= Guido Venosta Foundation =

The Guido Venosta Foundation is a nonprofit organisation founded by Carla Fossati Bellani Venosta in 2000.

== Headquarters ==
The Foundation is based in Milan at Via Plinio 23 (registered office) and Via Durini 23 (operational headquarters).

== History ==
The Foundation is named in memory of Guido Venosta and was established on the initiative of its founding promoters: Carla Fossati Bellani Venosta, Fabrizio Du Chene, Stefano Alberti De Mazzeri, Gabriele Fuga, Alberto Falck, Renato Dulbecco, Umberto Veronesi, Giorgio Rumi, Ugo Amaldi, Francesco Garbagnati and Diana Bracco de Silva. Pirelli is an honorary founder.
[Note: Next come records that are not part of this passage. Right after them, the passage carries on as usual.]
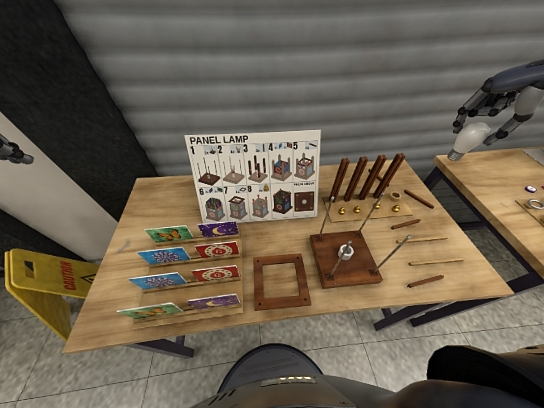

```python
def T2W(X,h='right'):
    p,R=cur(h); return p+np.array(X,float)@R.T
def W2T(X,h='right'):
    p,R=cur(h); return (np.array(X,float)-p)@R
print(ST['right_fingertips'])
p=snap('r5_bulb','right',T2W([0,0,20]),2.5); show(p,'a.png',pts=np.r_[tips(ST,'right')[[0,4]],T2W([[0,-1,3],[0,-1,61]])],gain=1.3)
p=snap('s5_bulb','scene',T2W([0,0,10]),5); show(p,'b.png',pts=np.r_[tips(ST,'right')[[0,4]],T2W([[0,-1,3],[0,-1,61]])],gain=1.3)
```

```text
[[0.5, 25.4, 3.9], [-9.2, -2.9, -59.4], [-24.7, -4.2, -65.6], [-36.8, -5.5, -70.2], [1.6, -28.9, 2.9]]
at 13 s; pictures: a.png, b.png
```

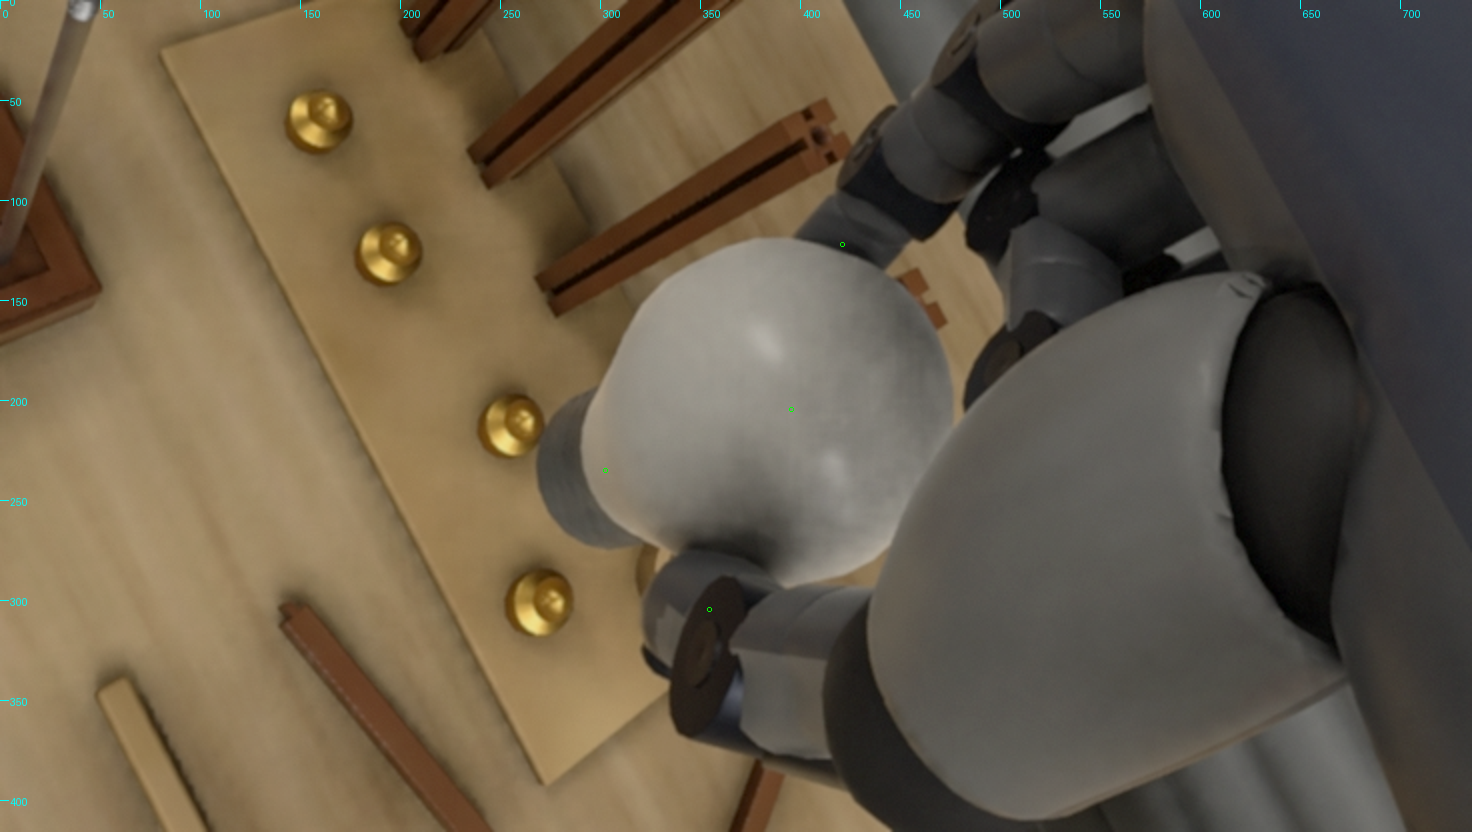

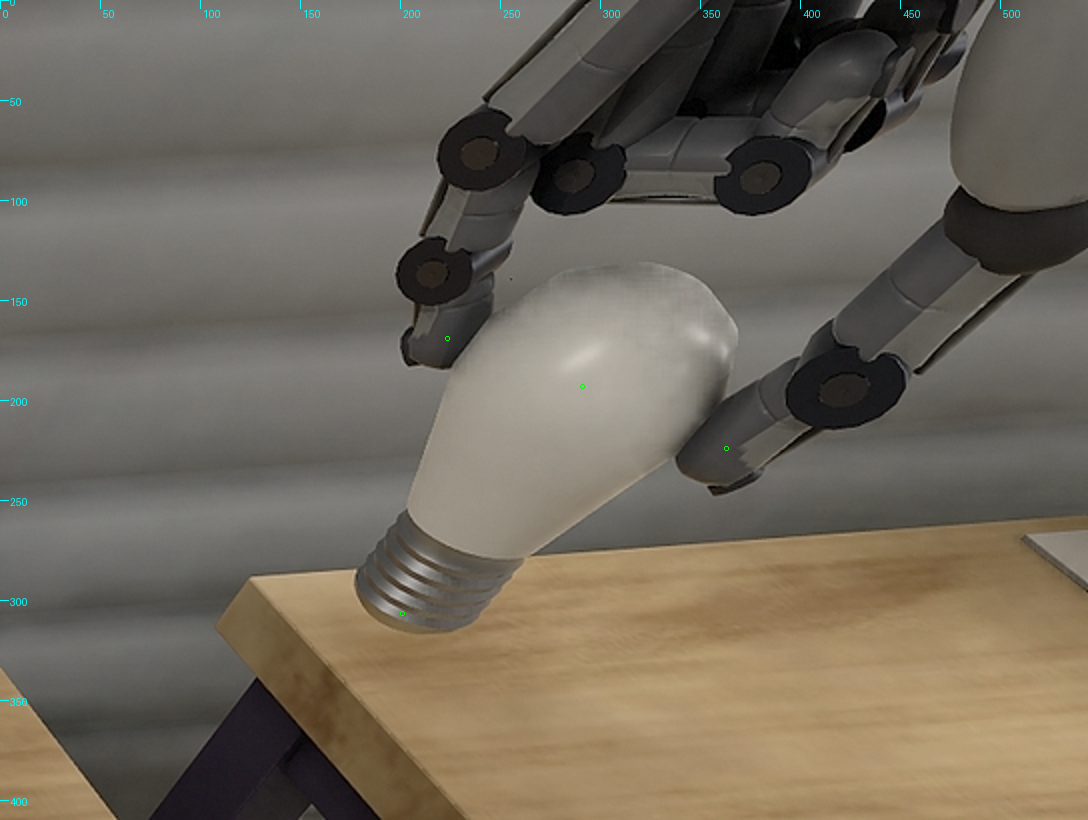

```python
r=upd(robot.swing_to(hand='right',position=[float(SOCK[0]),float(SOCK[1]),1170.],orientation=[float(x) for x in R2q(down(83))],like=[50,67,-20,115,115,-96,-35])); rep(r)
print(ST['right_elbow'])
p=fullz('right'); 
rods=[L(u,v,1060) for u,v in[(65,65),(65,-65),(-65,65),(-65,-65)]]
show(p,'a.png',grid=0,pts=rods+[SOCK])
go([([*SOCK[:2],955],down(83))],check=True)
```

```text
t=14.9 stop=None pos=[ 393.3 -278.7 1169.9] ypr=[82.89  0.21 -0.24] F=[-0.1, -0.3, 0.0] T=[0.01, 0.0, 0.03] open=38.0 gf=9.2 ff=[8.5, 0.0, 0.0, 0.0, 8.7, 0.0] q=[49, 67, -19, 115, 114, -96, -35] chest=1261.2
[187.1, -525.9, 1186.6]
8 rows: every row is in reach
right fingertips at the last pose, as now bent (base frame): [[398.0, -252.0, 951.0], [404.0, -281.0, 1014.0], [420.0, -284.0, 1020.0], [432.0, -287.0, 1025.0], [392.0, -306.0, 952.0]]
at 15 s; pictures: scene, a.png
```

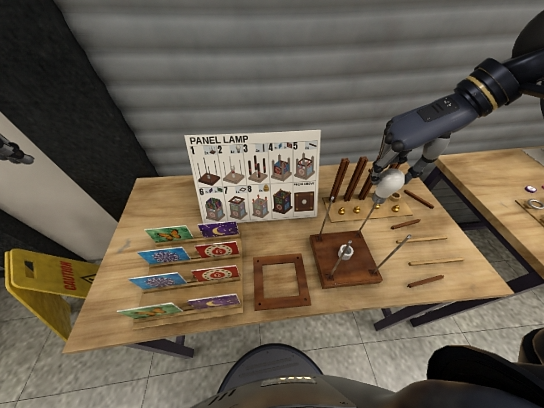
Founded as an organisation dedicated to supporting scientific research and promoting public health, over the years it also been involved in charitable projects and cultural initiatives.

== Presidents ==

- Carla Fossati Bellani Venosta, 27 July 2000 - 1 June 2017
- Olesya Krasovka, 1 June 2017 - 15 Aprile 2020
- Giuseppe Caprotti, since 15 Aprile 2020

== Charitable initiatives ==
During the Covid-19 pandemic, it has supported the European Institute of Oncology (IEO) by funding research projects aimed at preventing the spread of the virus and by providing personal protective equipment to patients and staff. It also funds hospital beds, medical equipment and devices for italian hospitals such as Niguarda and the Policlinico of Milan, the Mandic Hospital in Merate and the Manzoni Hospital in Lecco, and the FIMMG. Abroad, it collaborates with Hope Onlus to set up intensive care units in Brazil.

Together with Le Comunità della Salute and the Volunteer Service Center of Monza, Lecco, and Sondrio, it participates in a project dedicated to preventing and addressing new forms of poverty. It promotes the “Happy. diventare capaci” project on adolescent well-being. To support families in need, it collaborates with the association L’Albero della Vita and with Caritas Ambrosiana, creating the Ostello della Solidarietà (Solidarity Hostel) for the homeless in Lecco.

It has also supported the renovation of the Casa della Carità in Seregno, launched the Taxi Solidale project, and contributed to the Spazio Aperto al Servizio della Comunità project in Milan, in support of people with disabilities and minors.

It also collaborates on cultural initiatives, such as the exhibition of Remo Salvadori’s work curated by Elena Tettamanti and Antonella Soldaini at Palazzo Reale in Milan, the promotion of the “L’età sospesa” and “Chi come me” projects by the Franco Parenti Theater, which address the themes of adolescence through theater and mental health. In 2024, it launched a reforestation project in Albiate covering an area of 25 hectares.